The acoustic wave propagating substrate 114 can be a bulk piezoelectric substrate, for example, lithium niobate (LiNbO₃), lithium tantalate (LiTaO₃), quartz (SiO₂), gallium orthophosphate (GaPO₄), langasite (LGS), aluminum nitride (AlN) or gallium nitride (GaN) or a composite substrate 114′.

The composite substrate 114′ comprises a layer of piezoelectric material of a thickness of the order of the wavelength λ or smaller, in particular, a thickness of about 20 μm or less, formed over a base substrate. The piezoelectric layer can be a layer of lithium niobate (LiNbO₃), lithium tantalate (LiTaO₃), langasite (LGS), Aluminum Nitride (AlN) or Gallium Nitride (GaN). The base substrate can be a silicon or sapphire based substrate or a Quartz substrate assuming propagation along appropriate axes, in particular, the so-called STW cut corresponding to (YXlt)/36°/90°.

The composite substrate 114′ can also be a piezoelectric on insulator (POI) substrate. According to one example, the piezoelectric layer is a LiTaO₃(YXl)/42° layer on SiO₂on a so called trap-rich polysilicon layer provided on a base substrate of Si(100). A trap-rich layer can improve the isolation performance of the base substrate and may be formed by at least one of polycrystalline, amorphous, or porous materials such as, for instance, polycrystalline Silicon, amorphous Silicon, or porous Silicon. Under the term “trap-rich” one understands a layer that can absorb electrical charges without, however, forming a conductive layer. Here the piezoelectric layer has a thickness of 600 nm, the SiO₂layer a thickness of 500 nm and the trap-rich polysilicon layer a thickness of 1 μm. According to an alternative, the piezoelectric layer is AlN or GaN.

In the variant where the acoustic wave reflective structures 104, 106 and/or the transducer structure 102 is/are located at least partially within the acoustic wave substrate 114 and when the substrate 114 is a composite substrate, the acoustic wave reflective structure 104, 106 and/or the transducer structure 102 are at least partially embedded in the piezoelectric layer of the composite substrate.

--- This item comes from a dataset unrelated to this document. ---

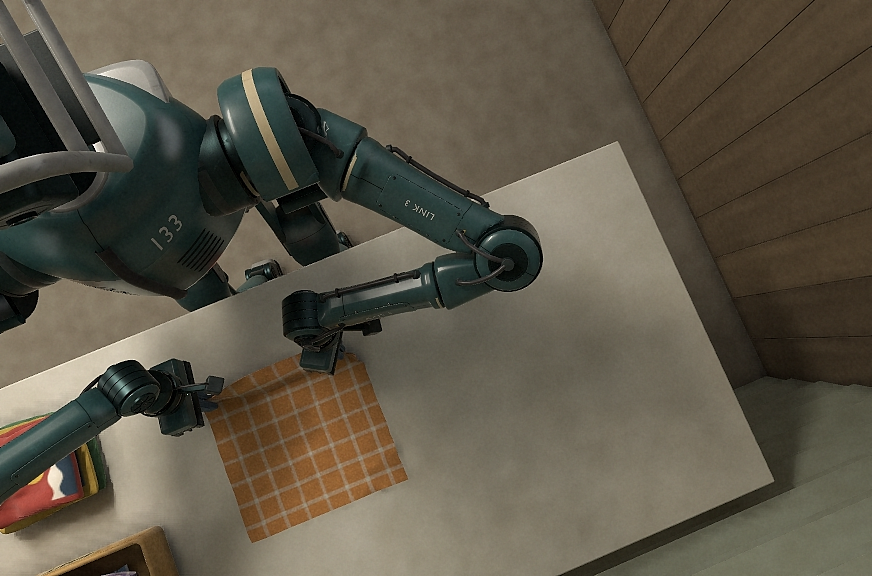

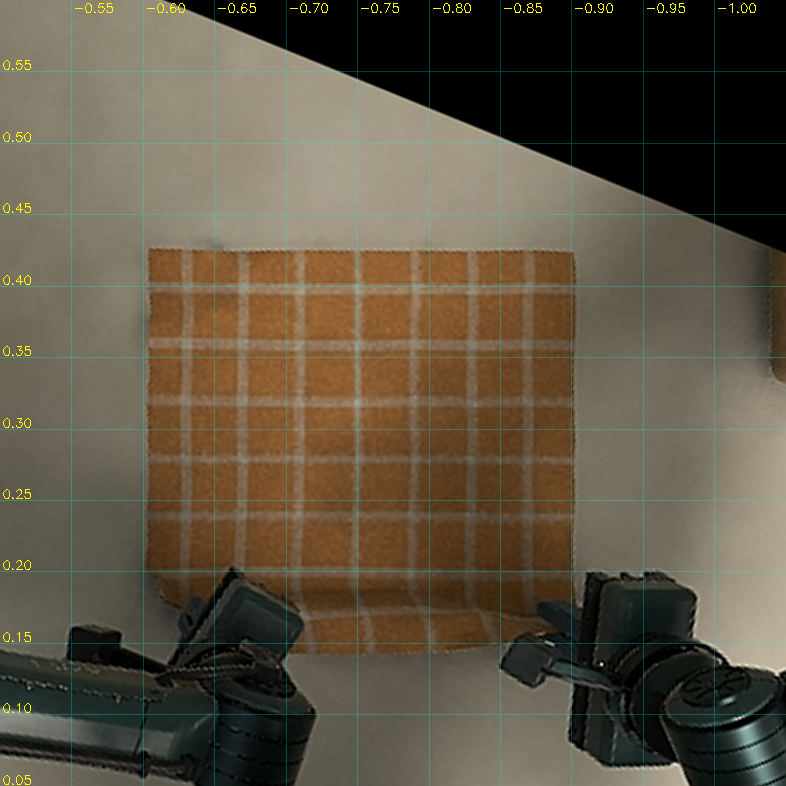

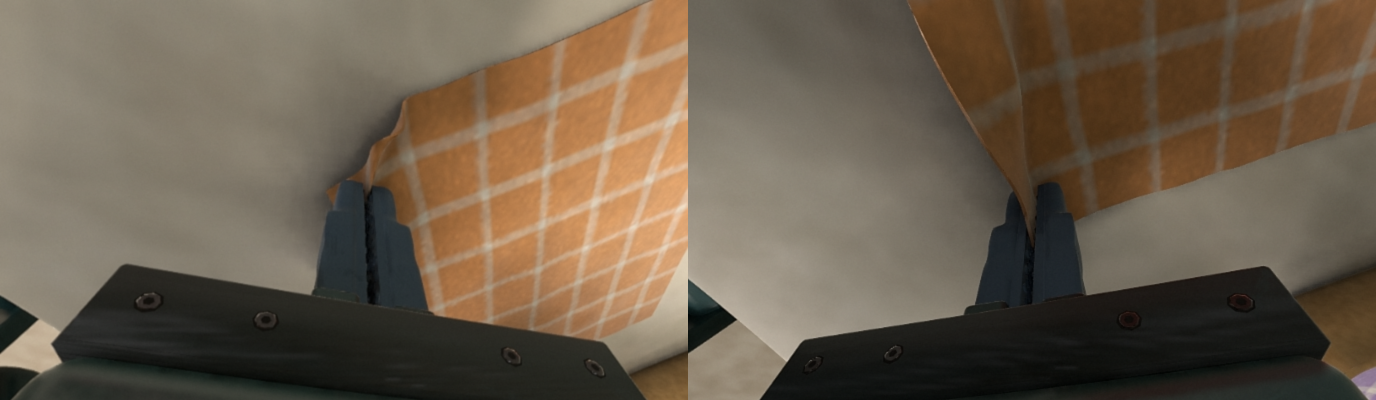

The IDT 102 comprises opposing inter-digitated comb electrodes 108 and 110, each of which has a plurality of electrode fingers, respectively, being inter-digitated with each other. The electrodes and the electrode fingers 108 and 110 are made of a first material, namely of any suitable electrically conductive material, for example, Aluminum or an Aluminum alloy. In case of high temperature applications, e.g., beyond 500° C., the comb electrodes 108, 110 of the IDT 102 can be Ti/Pt, Ta/Pt, Ir, Zr, W, Mo electrodes as those metals are compatible with high temperatures.

As illustrated in FIG. 1A, the inter-digitated comb electrodes 108, 110 have a pitch p1 being defined as the edge-to-edge electrode finger distance, or more precisely left edge to left edge of the respective finger as illustrated, between two neighboring electrode fingers. The pitch p1 preferably satisfies the Bragg condition given by p1=λ/2, λ being the operating acoustic wavelength of the transducer structure. Thus, the transducer structure functions at the Bragg condition. In a variant, the transducer structure can also operate outside of the Bragg condition. The fingers of the interdigitated comb electrodes 108, 110 have a height h1 and width a1.

The acoustic wave reflective structures 104, 106 each comprise a plurality of parallel strips 112. According to the present disclosure, the strips 112 of the acoustic wave reflective structures 104, 106 are made of a second material different to the first material of the IDT 102. The strips have a width a2 and a height h2.

The acoustic wave reflective structures 104, 106 are defined by the pitch p2 of the strips 112, corresponding to the edge-to-edge (left edge to left edge) distance between the strips 112 within the acoustic wave reflective structures 104, 106 as illustrated in FIG. 1A. The pitch p2 of the strips 112 of the acoustic wave reflective structures 104, 106 in this embodiment is the same as the electrode pitch p1 of the transducer structure 102.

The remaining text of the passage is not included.